[ExI] Probability is in the Mind

Lee Corbin lcorbin at rawbw.com
Wed Mar 12 15:21:28 UTC 2008


Jef writes

> Another excellent and highly applicable post by Eliezer on the
> Overcoming Bias blog.
> 
> <http://www.overcomingbias.com/2008/03/mind-probabilit.html>
> 
>  Internalize this, and you're prepared to see how silly it is to argue
>  about personal identity on an ontological basis of what is, rather
>  than in epistemological terms of perceived agency.

Yes, I liked very much that essay too, for a number of reasons.

But as I said recently in the thread "The Many Dimensional Sculpture..."
(paraphrased slightly)

   One ultimate purpose of philosophy, and I argue the most important
   one, is be prescriptive.

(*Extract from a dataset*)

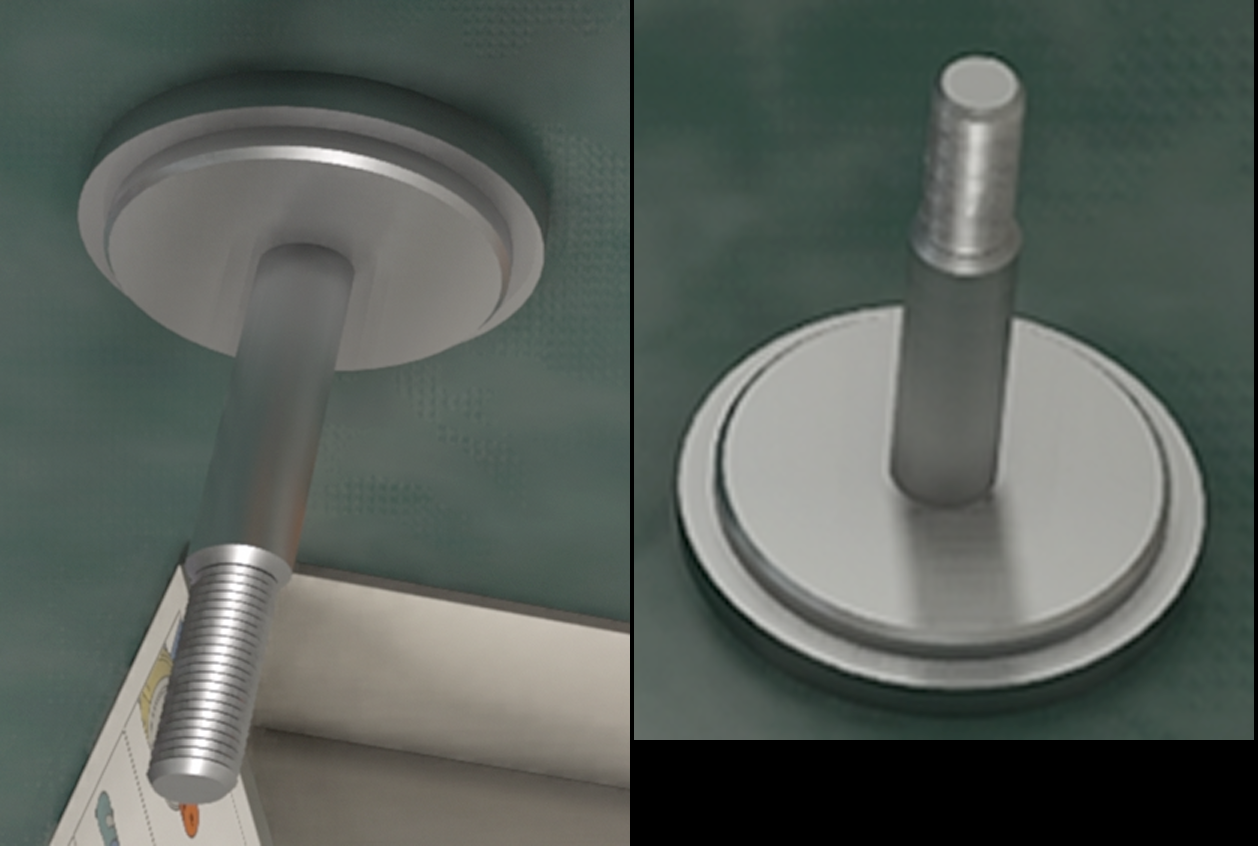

Philosophy most vitally---for me and for many
   others---should instruct us about what actions to take and what
   decisions to make.

and 

   Ultimately, again, I want to know what actions I should take and 
   what I can expect the different outcomes to be like.

And so I prefer to pose situations that call for decisions, for
actions. Only those test whether two people are really agreeing
or not. Otherwise, the terminological confusions and irreconcilable
philosophies may be simply moot.


By "copies" in these and similar threads, we always meant copies
of a version-of-you in a tiny branch of the overall multiverse.

* Action Item:  Should I dare teleport?  

   My analysis: the remote version-of-you is well
   within the fuzzy sphere (I haven't figured out how
   to translate this answer into Rafal's language)
   My answer is YES!

* Action Item: Do I benefit from the replication of copies that
   become a tiny bit different almost at once, and then have
   different thoughts as they go off and  explore many different
   planets?  Should I pay for that?

   Analysis: Either on Rafal's analysis or mine, the answer is
   "YES". He'd say one's tree of life is enriched, I'd say one
   get more runtime.

If I recall correctly, you don't have a lot of patience with
these kinds of real decisions because all that matters is
whether the world as a result more increasingly subscribes
to and implements increasing awareness and ever 
increasingly better approaches to progress, or some such.
(Am I warm?  :-)

But unless you delineate very exact, sharp *decisions* and
*actions* in scenarios that serve to distinguish your beliefs
from everyone else---and put less emphasis on the abstract
hard-to-follow verbiage---then you won't be facing up to
the true challenge, namely, prescribing courses of action.